Working from his elbows to his knees, Van Dorn stood and slowly tugged the belt. The dog went with the pull. Van Dorn maneuvered with its weight, going hand over hand. The knots of the leather tightened, the dog reared back on its neck, as if to keep tension from its throat, then the heft of its weight came all at once and the hound hung in the air, dangled within the pit like a monstrous drop of mucus being dragged up the side of the dirt wall, gurgling and hacking through its nose. Van Dorn above, rearing his weight backward.
Shaking and tremoring, Van Dorn’s legs and arms burned acidic. His ankle a chemical reaction of pain as though vinegar and baking soda were being combined. Kneeling, he continued placing hand over hand till he could see the hound’s penuche-colored skull. Leaned and lowered himself over the edge. Held tight with one hand to the leather belt. Red fired his complexion, his other hand reached and wrapped around the dog’s chest. Grunting, Dorn felt the pop of his own shoulder and back muscles, giving one final heave, almost falling forward. Then taking the weight of the dog and dropping backward like a wrestling suplex.

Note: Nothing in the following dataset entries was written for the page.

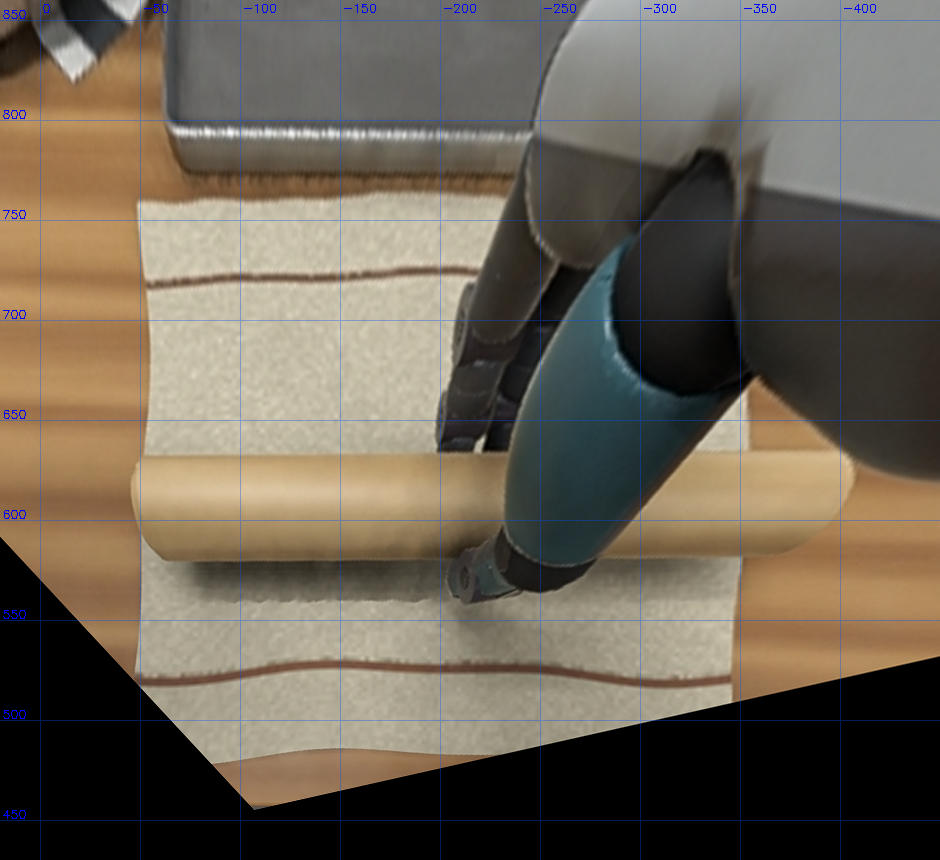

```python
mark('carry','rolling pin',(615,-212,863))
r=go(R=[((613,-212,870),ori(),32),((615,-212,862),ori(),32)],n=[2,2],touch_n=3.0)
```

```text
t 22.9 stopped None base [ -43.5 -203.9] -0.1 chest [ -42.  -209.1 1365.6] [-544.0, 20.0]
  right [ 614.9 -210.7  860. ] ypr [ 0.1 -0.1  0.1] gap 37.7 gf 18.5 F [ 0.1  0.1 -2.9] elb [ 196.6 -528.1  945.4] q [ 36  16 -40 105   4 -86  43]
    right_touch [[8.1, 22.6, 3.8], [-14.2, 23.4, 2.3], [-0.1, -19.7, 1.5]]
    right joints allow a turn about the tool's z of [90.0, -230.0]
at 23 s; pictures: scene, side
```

On his back he lay, looking up into the limbs of tree overhead that roofed his vision, the sky peeked through in hints of C4 putty and cotton whites. Blood rushed to his head. A relay of inhales and gasps. His heart fluttered and his lungs scorched. The odor of retch spread over his chest. Like that of a rotted carcass or sun-baked coon found along the rutted surface of country passages where vultures fed.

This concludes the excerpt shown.